At such a stage, the process runs after some pre-determined time
interval during which initial loading information is collected.
Preferably, it can execute whenever an access point joins or is
removed from the network, or whenever AP loading conditions have
changed.
[0028] The AP 14 includes a wireless interface 34 that includes one
or more wireless transceivers 36. In the described embodiment, the
transceivers 36 are radio frequency (RF) transceivers. Typically,
each transceiver 36 includes its own receiver for receiving
wireless RF communications from a terminal, a transmitter for
transmitting wireless RF communications to a terminal, and a
microprocessor to control the transceiver. Wireless communications
are received and transmitted by the transceivers 36 via respective
antennas 38, which are connected to the transceiver. Each of the
transceivers 36 and antennas 38 are conventional in configuration
and operation.
[0029] Frequency planning for IEEE 802.11 networks has two distinct
characteristics. First, according to the spectrum allocation in
North America, there are three overlapping channels for allocation
in the IEEE 802.11b networks and eight overlapping channels for
IEEE 802.11a networks. Thus, one has to adopt a tight frequency
reuse strategy for the 802.11 networks.
[0030] The original IEEE 802.11 specification allows for several
different kinds of physical layers, including direct sequence
spread spectrum (DSSS), frequency hopping spread spectrum (FHSS)

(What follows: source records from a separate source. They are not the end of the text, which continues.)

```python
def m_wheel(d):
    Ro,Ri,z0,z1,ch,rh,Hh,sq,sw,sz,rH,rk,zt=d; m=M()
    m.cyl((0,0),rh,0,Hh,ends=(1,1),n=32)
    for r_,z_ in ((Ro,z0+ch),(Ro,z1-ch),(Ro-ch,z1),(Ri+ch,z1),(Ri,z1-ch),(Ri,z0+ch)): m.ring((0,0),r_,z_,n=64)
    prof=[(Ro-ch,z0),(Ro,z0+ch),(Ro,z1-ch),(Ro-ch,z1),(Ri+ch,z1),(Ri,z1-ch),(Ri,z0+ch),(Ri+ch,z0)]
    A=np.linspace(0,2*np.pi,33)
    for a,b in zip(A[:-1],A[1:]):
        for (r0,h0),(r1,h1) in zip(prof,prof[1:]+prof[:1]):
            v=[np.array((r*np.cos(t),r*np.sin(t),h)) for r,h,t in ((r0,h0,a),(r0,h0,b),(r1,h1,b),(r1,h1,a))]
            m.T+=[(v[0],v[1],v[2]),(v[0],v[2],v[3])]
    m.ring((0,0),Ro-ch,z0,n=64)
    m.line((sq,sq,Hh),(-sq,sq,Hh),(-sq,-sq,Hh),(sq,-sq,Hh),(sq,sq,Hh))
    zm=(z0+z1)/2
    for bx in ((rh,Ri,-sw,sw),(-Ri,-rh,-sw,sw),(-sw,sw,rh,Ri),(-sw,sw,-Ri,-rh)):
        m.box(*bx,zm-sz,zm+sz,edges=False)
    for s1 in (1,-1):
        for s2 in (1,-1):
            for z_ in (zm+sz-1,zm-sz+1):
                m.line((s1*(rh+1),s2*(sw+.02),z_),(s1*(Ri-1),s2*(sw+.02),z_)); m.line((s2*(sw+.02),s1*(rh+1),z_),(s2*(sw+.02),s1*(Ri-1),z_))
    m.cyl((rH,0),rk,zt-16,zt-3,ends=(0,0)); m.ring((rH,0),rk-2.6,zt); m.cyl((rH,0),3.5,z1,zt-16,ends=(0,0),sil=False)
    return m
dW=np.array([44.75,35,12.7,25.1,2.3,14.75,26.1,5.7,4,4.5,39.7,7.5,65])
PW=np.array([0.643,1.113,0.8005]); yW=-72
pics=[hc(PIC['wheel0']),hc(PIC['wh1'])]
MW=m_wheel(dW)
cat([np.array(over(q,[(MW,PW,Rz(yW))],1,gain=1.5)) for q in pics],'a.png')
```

and infrared (IR). In particular, the DSSS design supports data
rates of 1 and 2 Mbps. Subsequently, while maintaining backward
compatibility to the DSSS 802.11, the IEEE 802.11b was adopted to
support data rates of 5.5 and 11 Mbps, operating in the 2.4 GHz ISM
band. As a result, the IEEE 802.11b network can support 1, 2, 5.5
and 11 Mbps, depending on radio conditions. Another extension is
IEEE 802.11a, which uses a different physical layer known as
orthogonal frequency division multiplexing (OFDM) to support data
rates ranging from 6 to 54 Mbps, operating in the 5.5 GHz band (the
U-NII band).
[0031] Although the channel assignment technique of the process 28
is described with respect to IEEE 802.11b networks, it will be
understood that the technique can be applied to other IEEE
802.11-based networks as well. The IEEE 802.11 MAC protocol
supports the independent basic service set (IBSS), which has no
connection to wired networks (i.e., an ad-hoc wireless network), as
well as an infrastructure BSS, which includes an AP connecting to a
wired network (as shown in FIG. 1). While the present invention
also applies to the IBSS case, only the infrastructure BSS will be
considered.
[0032] A brief description of the IEEE 802.11 MAC protocol follows.

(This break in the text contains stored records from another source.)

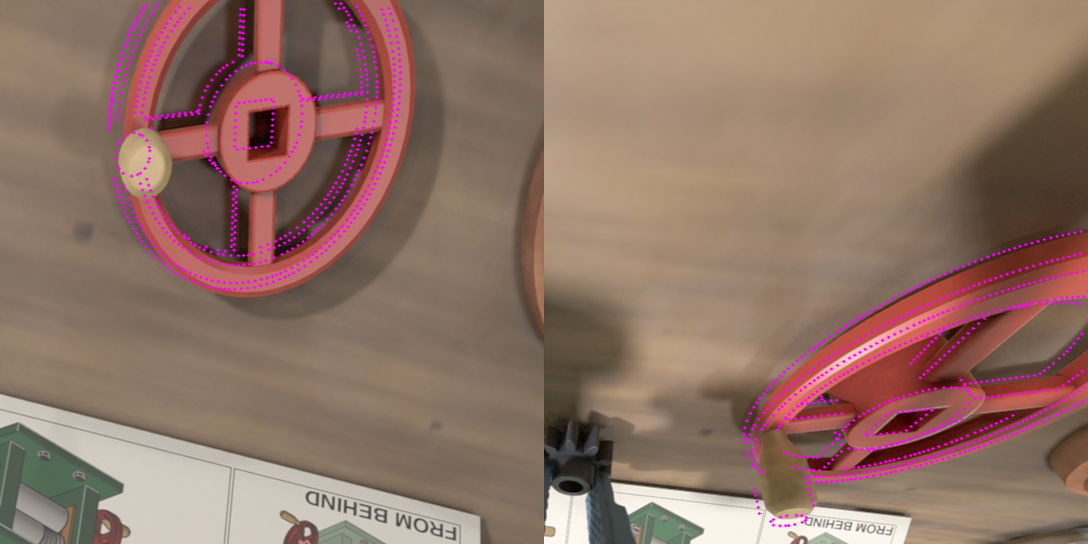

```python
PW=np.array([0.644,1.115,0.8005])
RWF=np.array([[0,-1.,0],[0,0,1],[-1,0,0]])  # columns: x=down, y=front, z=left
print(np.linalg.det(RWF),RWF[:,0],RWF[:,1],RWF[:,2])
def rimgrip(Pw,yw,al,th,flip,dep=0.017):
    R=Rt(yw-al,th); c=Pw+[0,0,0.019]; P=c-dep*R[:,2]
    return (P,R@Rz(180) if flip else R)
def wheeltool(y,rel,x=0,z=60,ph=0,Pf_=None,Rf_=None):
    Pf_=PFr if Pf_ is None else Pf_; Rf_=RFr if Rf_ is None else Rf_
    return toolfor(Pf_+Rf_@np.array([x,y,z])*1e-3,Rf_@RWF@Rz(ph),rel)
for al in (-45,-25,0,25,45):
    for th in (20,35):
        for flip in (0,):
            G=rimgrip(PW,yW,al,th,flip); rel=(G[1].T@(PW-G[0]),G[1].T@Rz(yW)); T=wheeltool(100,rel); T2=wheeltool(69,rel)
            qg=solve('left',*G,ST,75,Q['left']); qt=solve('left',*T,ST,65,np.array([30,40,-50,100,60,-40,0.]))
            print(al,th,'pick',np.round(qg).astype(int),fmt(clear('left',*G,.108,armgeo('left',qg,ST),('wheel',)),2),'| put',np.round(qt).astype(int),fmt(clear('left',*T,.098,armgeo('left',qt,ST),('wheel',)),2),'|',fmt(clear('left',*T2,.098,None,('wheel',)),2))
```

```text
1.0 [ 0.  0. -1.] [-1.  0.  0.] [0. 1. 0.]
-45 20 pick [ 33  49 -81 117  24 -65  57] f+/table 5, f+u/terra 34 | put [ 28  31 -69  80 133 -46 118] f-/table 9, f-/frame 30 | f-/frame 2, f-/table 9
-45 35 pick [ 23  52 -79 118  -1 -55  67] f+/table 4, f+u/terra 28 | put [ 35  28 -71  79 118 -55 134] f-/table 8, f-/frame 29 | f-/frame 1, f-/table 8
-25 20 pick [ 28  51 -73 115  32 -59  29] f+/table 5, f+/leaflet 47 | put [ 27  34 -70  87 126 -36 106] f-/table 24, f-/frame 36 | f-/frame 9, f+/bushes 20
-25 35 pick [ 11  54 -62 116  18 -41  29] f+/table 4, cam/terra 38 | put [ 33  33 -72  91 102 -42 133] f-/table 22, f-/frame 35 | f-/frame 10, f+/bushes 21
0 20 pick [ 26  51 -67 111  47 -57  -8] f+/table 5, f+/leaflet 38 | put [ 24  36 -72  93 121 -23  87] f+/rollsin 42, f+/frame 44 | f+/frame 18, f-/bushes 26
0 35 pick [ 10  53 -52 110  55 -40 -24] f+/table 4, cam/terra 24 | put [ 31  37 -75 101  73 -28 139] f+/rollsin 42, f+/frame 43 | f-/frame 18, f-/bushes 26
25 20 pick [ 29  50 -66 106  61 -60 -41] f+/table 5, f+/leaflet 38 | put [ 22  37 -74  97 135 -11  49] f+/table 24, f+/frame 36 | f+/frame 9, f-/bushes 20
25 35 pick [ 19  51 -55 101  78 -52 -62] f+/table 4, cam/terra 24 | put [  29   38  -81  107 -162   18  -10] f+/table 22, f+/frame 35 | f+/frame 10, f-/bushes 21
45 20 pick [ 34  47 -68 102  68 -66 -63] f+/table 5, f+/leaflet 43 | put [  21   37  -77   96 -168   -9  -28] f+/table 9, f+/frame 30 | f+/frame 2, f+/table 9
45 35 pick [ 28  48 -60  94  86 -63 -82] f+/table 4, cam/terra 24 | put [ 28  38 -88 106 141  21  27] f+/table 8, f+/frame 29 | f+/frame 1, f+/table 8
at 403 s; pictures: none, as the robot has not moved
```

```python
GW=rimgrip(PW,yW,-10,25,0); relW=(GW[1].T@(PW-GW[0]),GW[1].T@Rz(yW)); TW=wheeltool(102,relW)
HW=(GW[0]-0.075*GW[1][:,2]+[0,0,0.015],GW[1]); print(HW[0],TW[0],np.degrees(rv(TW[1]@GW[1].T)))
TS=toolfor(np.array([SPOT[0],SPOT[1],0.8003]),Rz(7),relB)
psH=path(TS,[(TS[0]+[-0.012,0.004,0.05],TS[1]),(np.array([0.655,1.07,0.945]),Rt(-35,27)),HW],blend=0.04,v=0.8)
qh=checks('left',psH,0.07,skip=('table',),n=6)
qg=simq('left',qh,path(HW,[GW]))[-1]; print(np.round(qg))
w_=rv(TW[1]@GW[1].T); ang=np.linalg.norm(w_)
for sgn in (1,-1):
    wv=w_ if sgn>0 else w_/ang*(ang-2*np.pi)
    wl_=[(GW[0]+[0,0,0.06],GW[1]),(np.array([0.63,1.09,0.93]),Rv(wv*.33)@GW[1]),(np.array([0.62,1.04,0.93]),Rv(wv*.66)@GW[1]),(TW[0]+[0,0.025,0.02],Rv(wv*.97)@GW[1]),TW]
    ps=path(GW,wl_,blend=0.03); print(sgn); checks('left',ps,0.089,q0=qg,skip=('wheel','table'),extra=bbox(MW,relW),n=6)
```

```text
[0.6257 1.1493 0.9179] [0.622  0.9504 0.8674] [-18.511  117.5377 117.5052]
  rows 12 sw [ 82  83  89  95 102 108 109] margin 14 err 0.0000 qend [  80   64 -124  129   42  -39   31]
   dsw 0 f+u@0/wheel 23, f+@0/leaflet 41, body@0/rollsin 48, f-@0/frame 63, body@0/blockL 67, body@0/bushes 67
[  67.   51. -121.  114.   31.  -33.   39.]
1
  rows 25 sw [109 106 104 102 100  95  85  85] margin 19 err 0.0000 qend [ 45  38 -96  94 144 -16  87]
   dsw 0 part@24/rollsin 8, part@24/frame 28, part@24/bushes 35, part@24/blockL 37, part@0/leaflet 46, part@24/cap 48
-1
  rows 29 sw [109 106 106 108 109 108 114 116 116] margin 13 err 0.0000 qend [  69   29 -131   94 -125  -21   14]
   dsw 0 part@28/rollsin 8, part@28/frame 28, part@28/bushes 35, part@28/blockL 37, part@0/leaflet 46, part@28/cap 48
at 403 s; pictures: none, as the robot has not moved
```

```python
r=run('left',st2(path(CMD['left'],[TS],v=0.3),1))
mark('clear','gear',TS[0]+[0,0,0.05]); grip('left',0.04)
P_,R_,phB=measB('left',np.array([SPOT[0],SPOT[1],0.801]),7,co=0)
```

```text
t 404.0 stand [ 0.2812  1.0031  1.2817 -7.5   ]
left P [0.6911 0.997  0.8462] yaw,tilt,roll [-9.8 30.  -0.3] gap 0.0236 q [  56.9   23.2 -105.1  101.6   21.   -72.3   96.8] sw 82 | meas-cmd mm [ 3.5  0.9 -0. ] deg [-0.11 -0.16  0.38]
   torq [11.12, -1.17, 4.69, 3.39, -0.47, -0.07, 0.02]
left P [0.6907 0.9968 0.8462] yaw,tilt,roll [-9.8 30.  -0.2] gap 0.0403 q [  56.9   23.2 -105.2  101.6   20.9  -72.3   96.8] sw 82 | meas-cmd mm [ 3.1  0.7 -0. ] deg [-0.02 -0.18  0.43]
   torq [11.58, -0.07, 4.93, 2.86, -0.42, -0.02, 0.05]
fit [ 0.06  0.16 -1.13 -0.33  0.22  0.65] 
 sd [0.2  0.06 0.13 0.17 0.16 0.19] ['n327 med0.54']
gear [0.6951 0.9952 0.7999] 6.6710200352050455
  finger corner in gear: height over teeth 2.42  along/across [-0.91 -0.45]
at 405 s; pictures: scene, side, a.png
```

The IEEE 802.11 specification defines five timing intervals for the
MAC protocol. Two of them are considered to be basic ones that are
determined by the physical layer: the short interframe space (SIPS)
and the slot time. The other three intervals are defined based on
the two basic intervals: the priority interframe space (PIFS) and
the distributed interframe space (DIFS), and the extended
interframe space (EIFS). The SIFS is the shortest interval,
followed by the slot time. The latter can be viewed as a time unit
for the MAC protocol operations, although the IEEE 802.11 channel
as a whole does not operate on a slotted-time basis. For IEEE
802.11b networks (i.e., with a DSSS physical layer), the SIFS and
slot time are 10 .mu.s and 20 .mu.s, respectively. The PIFS is
equal to SIFS plus one slot time, while the DIFS is the SIFS plus
two slot times. The EIFS is much longer than the other four
intervals and is used if a data frame is received in error.

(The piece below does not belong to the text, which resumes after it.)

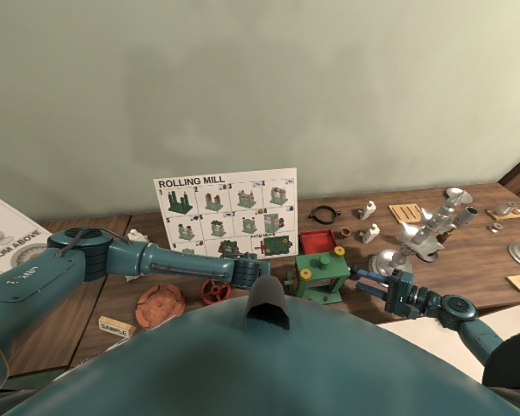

[0033] The IEEE 802.11 MAC supports the Point Coordination Function
(PCF) and the Distributed Coordination Function (DCF). The PCF
provides contention-free access, while the DCF uses the carrier
sense multiple access with collision avoidance (CSMA/CA) mechanism
for contention-based access. The two modes are used alternately in
time.
[0034] The DCF operates as follows. An AP (or station) with a new
packet ready for transmission senses whether or not the channel is
busy. If the channel is detected idle for a DIFS interval (i.e., 50
.mu.s for IEEE 802.11b networks), the AP starts packet
transmission. Otherwise, the AP continues to monitor the channel
busy or idle status. After finding the channel idle for a DIFS
interval, the AP: a) starts to treat channel time in units of slot
time, b) generates a random backoff interval in units of slot time,
and c) continues to monitor whether the channel is busy or idle. In
the last step, for each slot time where the channel remains idle,
the backoff interval is decremented by one. When the interval value
reaches zero, the AP starts packet transmission. During this
backoff period, if the channel is sensed busy in a slot time, the
decrement of the backoff interval stops (i.e., is frozen) and
resumes only after the channel is detected idle continuously for
the DIFS interval and the following one slot time. Again, packet
transmission is started when the backoff interval reaches zero. The
backoff mechanism helps avoid collision since the channel has been
detected to be busy recently. Further, to avoid channel capture, an
AP must wait for a backoff interval between two consecutive new
packet transmissions, even if the channel is sensed idle in the
DIFS interval.
[0035] The IEEE 802.11 standard requires a receiver to send an
acknowledge message (ACK) for each packet that is successfully
received. Furthermore, to simplify the protocol header, an ACK
contains no sequence number and is used to acknowledge receipt of
the immediately previous packet sent. That is, APs and stations
exchange data based on a stop-and-go protocol. The sender is
expected to receive the ACK within the 10 .mu.s SIFS interval after
the packet transmission is completed. If the ACK does not arrive at
the sender within a specified ACK-timeout period, or it detects
transmission of a different packet on the channel, the original
transmission is considered to have failed and is subject to
retransmission by the backoff mechanism.
[0036] In addition to the physical channel sensing, the IEEE 802.11
MAC protocol implements a network allocation vector (NAV), whose
value indicates to each station the amount of time that remains
before the channel will become idle. All packets contain a duration
field and the NAV is updated according to the field value in each
decoded packet, regardless of the intended recipient of the packet.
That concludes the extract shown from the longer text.